Lula ya ha sido hallado culpable por dos tribunales y, de acuerdocon una jurisprudencia dictada por el propio Supremo y reflejada en la ajustada votación, una sentencia ratificada en segunda

instancia permite el inicio de la ejecución de la pena, lo que pudiera suceder en los próximos días a partir de este fallo.

La presidenta de la Corte Suprema, Carmen Lucia Antunes, desempató la votación.

La defensa de Lula sostuvo que nadie puede ir a prisión mientras resten apelaciones, que en su caso pasarían aún por el Superior Tribunal de Justicia y la propia Corte Suprema. 

Las deliberaciones demoraron más de siete horas.

Lula fue condenado en enero por un tribunal de apelación a doce años y un mes de cárcel por haber recibido un apartamento de lujo de una constructora involucrada en la red de sobornos de Petrobras.

El voto que sembró desazón entre sus seguidores fue de la juez Rosa Weber, que se consideraba dudoso. En su alegato, afirmó que “la ejecución de la condena del tribunal de apelación (...) no compromete el principio constitucional de la presunción de inocencia”.

Bocinazos y lágrimas 

En las afueras del tribunal en Brasilia, los detractores del exmandatario reaccionaron con festejos, mientras sus partidarios recibieron la noticia abatidos o llorando.

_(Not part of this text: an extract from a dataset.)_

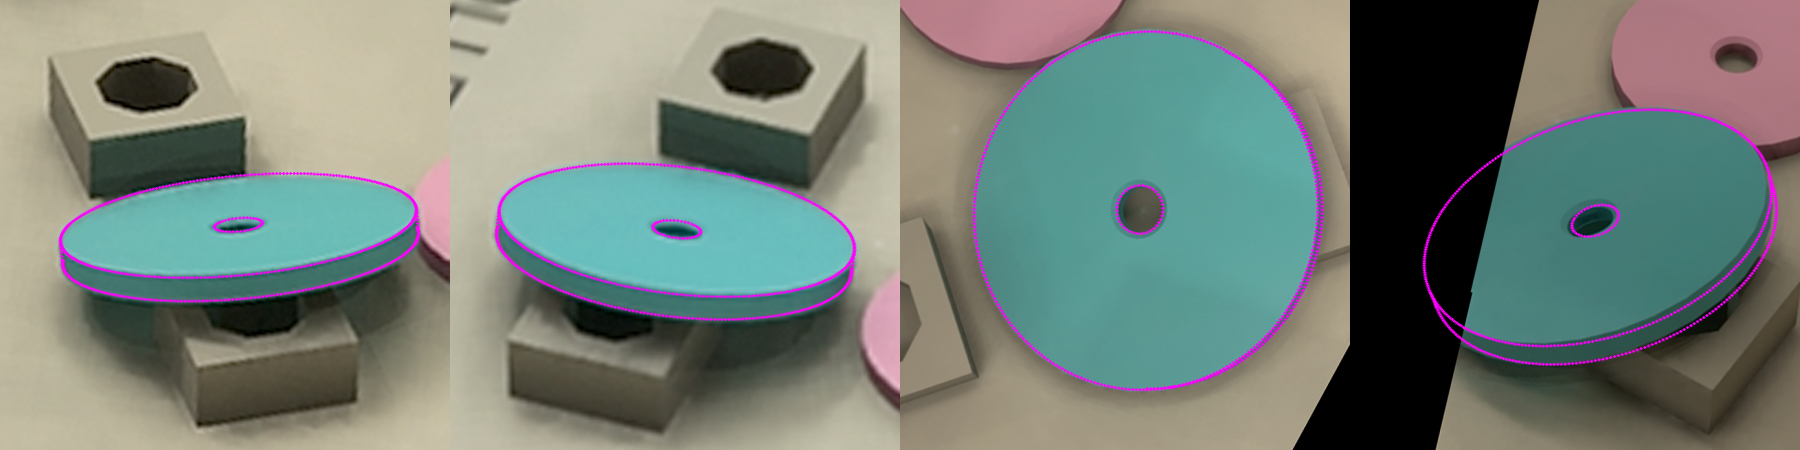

En la sede del Sindicato de Metalúrgicos en Sao Bernardo do Campo, cinturón obrero de Sao Paulo, desde donde Lula sigue el juicio en una sala privada, los militantes del Partido de los Trabajadores (PT, izquierda) mostraban nerviosismo.

“Es una farsa, un golpe muy grande, no acepto a Lula fuera de las elecciones, no acepto un inocente en la cárcel de ninguna manera”, dijo María Lucía Minoto Silva, una profesora de Historia de 60 años.

El debate se desarrollaba bajo fuertes medidas de seguridad ante una creciente polarización política en Brasil.